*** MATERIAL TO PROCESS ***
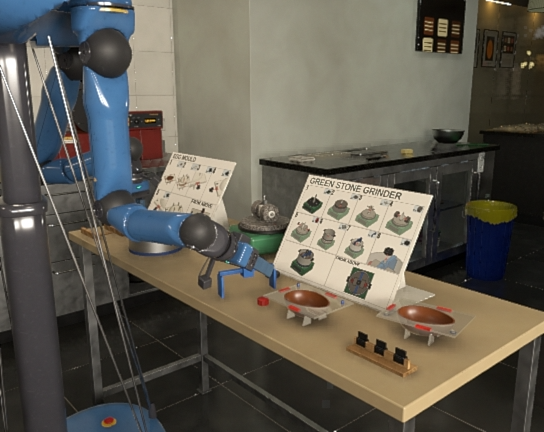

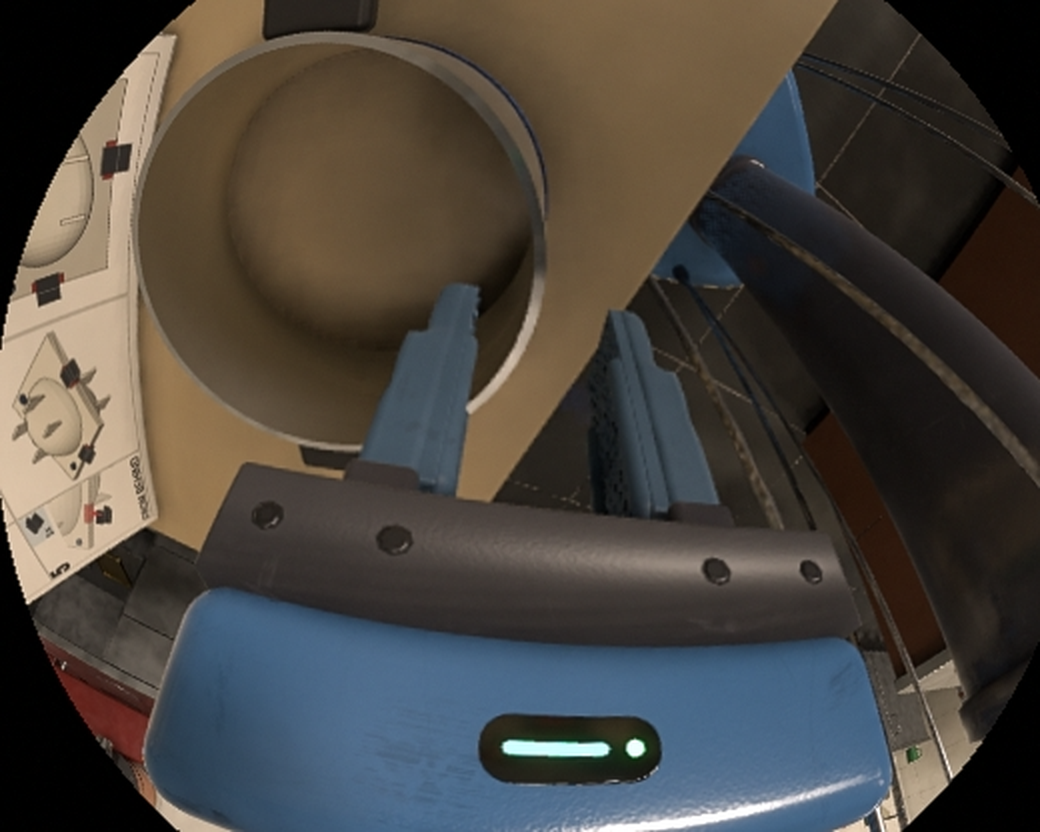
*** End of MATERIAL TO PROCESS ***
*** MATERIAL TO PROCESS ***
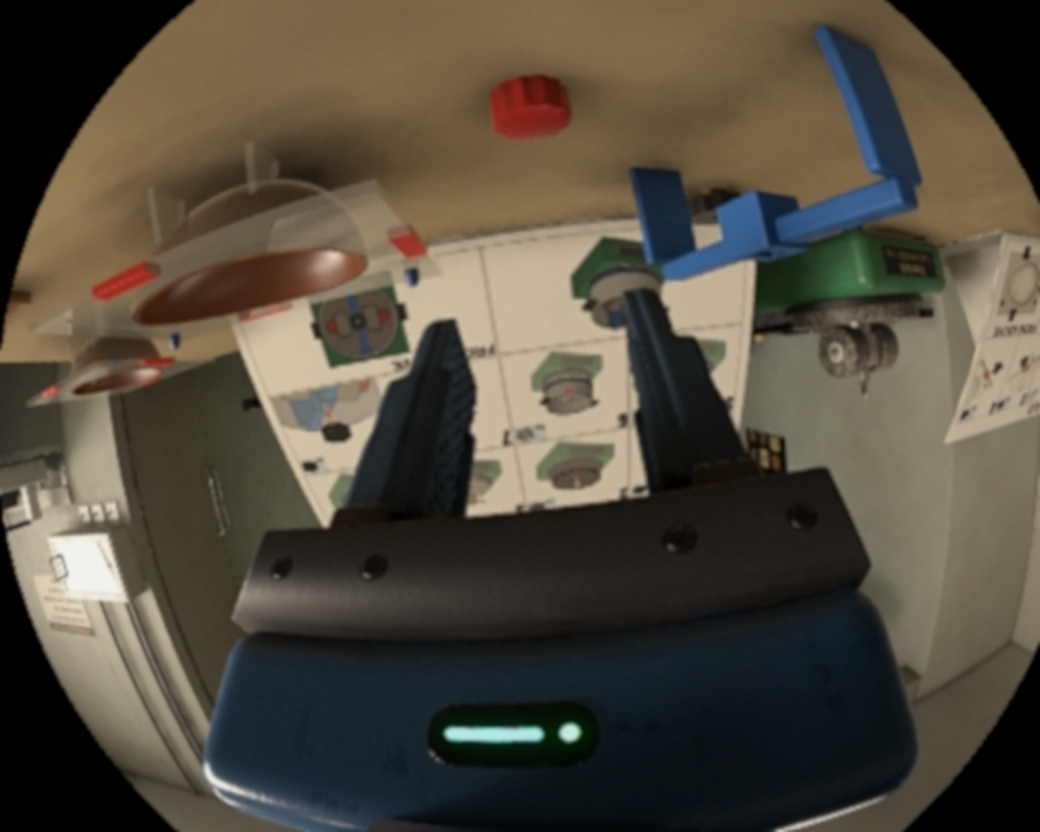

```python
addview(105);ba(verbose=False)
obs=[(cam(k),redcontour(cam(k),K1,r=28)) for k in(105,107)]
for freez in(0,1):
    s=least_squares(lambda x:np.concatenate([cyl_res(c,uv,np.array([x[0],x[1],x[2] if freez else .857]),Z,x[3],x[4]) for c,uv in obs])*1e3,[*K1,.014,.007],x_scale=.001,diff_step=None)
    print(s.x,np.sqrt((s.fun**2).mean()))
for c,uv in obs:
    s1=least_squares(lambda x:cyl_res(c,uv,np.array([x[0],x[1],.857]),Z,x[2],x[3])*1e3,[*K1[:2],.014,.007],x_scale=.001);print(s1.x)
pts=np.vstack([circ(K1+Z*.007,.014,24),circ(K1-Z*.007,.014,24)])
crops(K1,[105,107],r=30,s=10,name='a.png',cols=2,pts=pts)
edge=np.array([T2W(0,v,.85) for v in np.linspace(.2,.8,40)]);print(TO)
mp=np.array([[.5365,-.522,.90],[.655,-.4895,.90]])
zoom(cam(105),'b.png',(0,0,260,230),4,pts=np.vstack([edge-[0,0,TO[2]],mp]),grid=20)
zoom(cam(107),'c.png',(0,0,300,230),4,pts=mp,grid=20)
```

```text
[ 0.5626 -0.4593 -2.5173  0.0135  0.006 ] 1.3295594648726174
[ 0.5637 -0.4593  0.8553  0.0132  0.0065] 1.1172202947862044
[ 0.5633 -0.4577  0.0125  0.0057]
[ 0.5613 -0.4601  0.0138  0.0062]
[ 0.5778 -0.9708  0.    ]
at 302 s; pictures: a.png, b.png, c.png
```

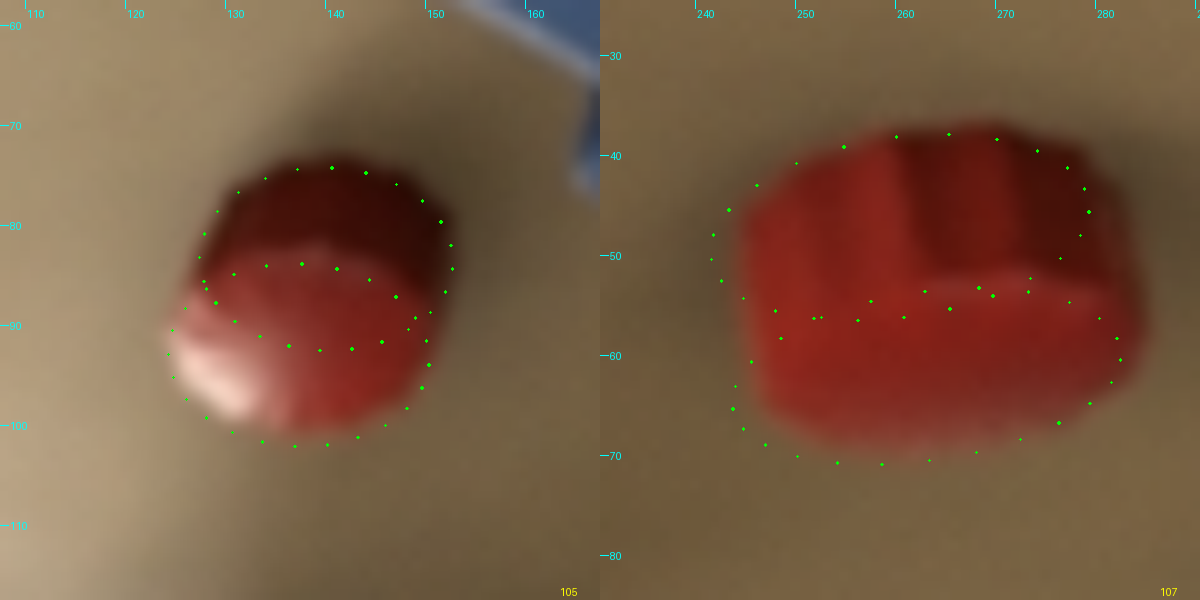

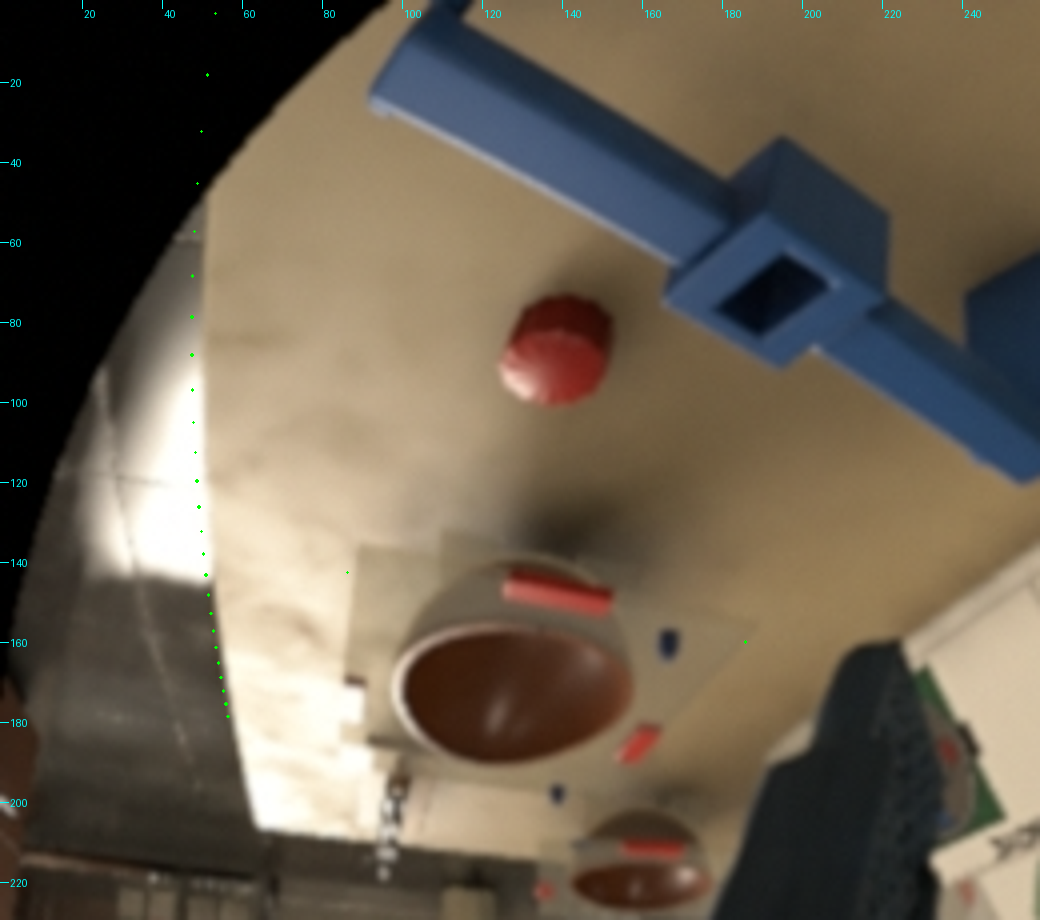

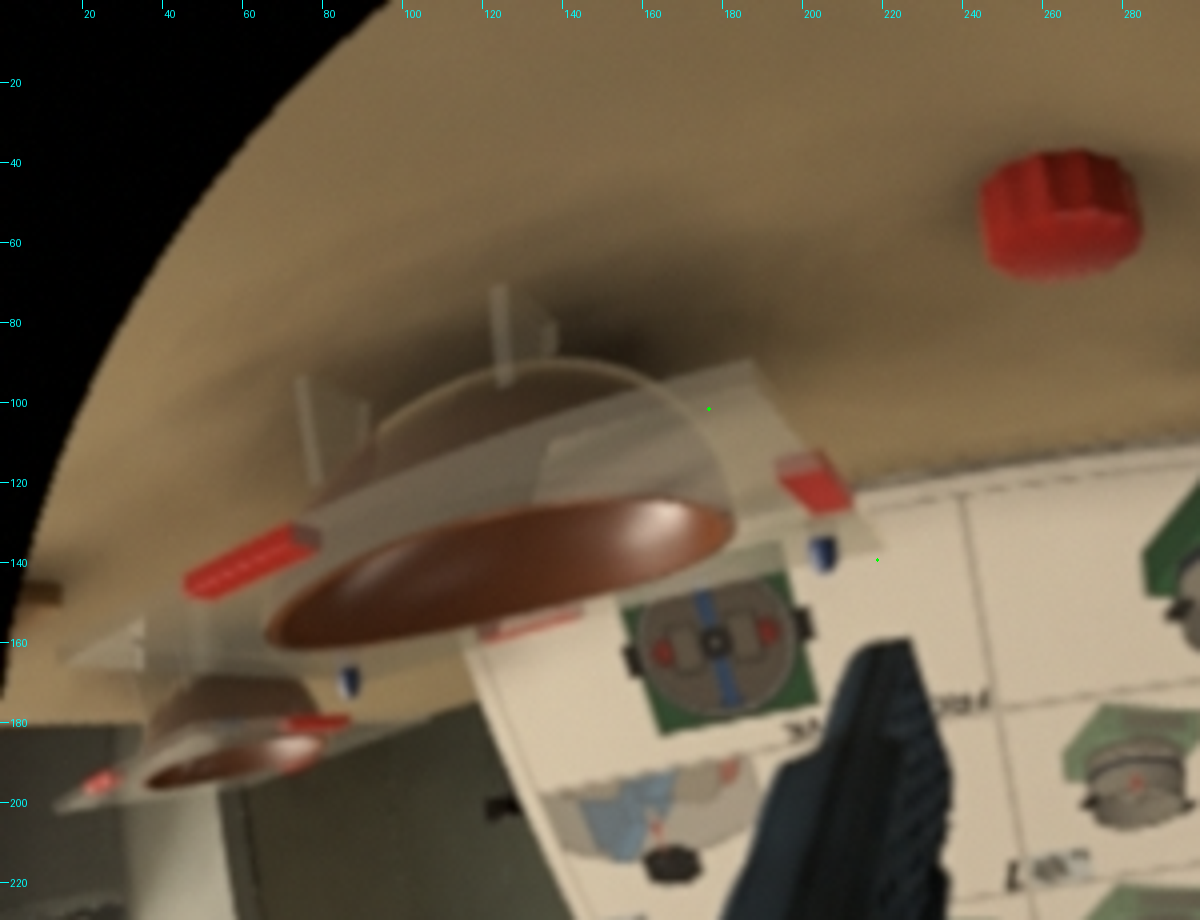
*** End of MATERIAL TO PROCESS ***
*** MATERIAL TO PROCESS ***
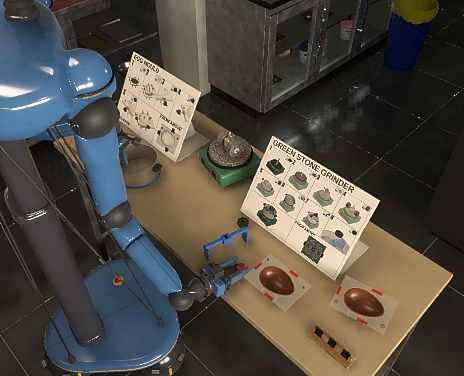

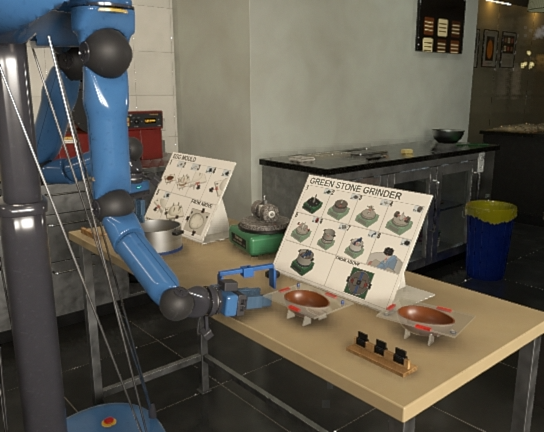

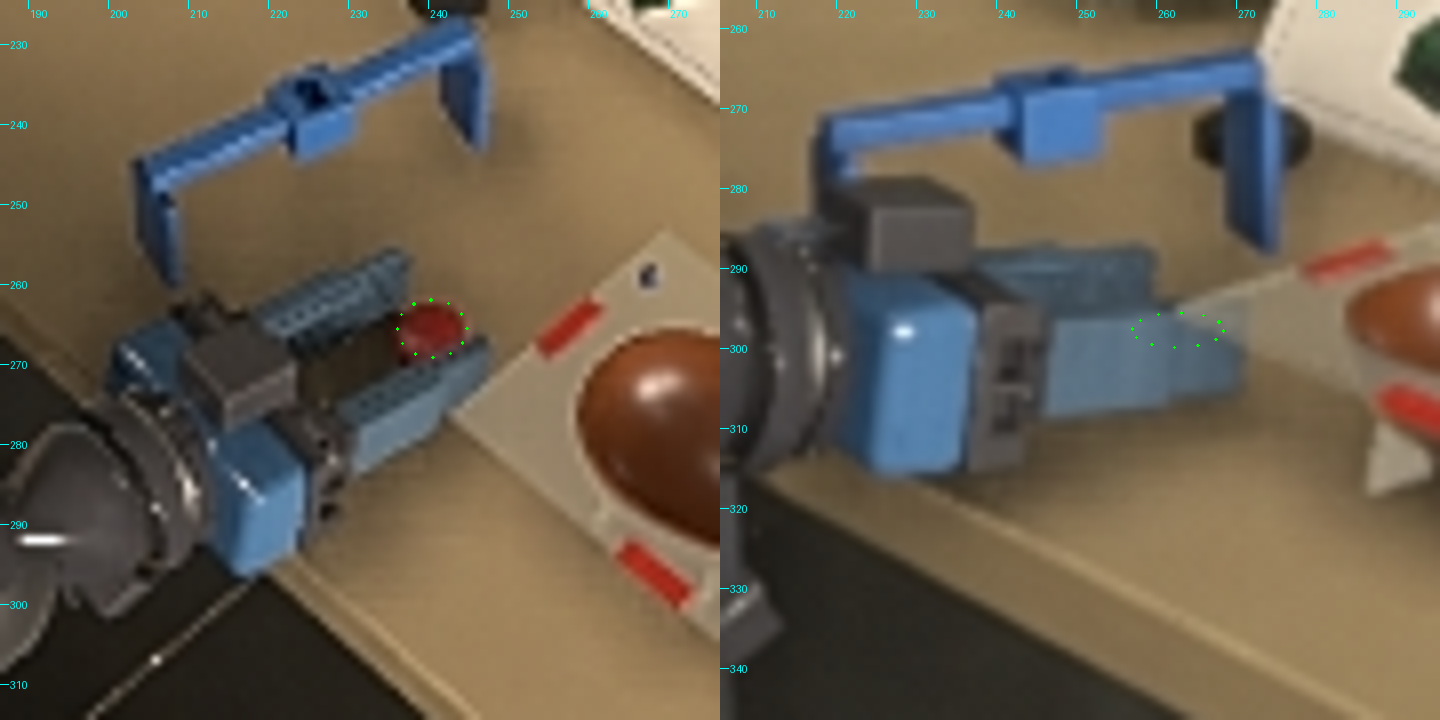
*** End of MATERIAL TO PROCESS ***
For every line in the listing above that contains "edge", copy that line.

edge=np.array([T2W(0,v,.85) for v in np.linspace(.2,.8,40)]);print(TO)
zoom(cam(105),'b.png',(0,0,260,230),4,pts=np.vstack([edge-[0,0,TO[2]],mp]),grid=20)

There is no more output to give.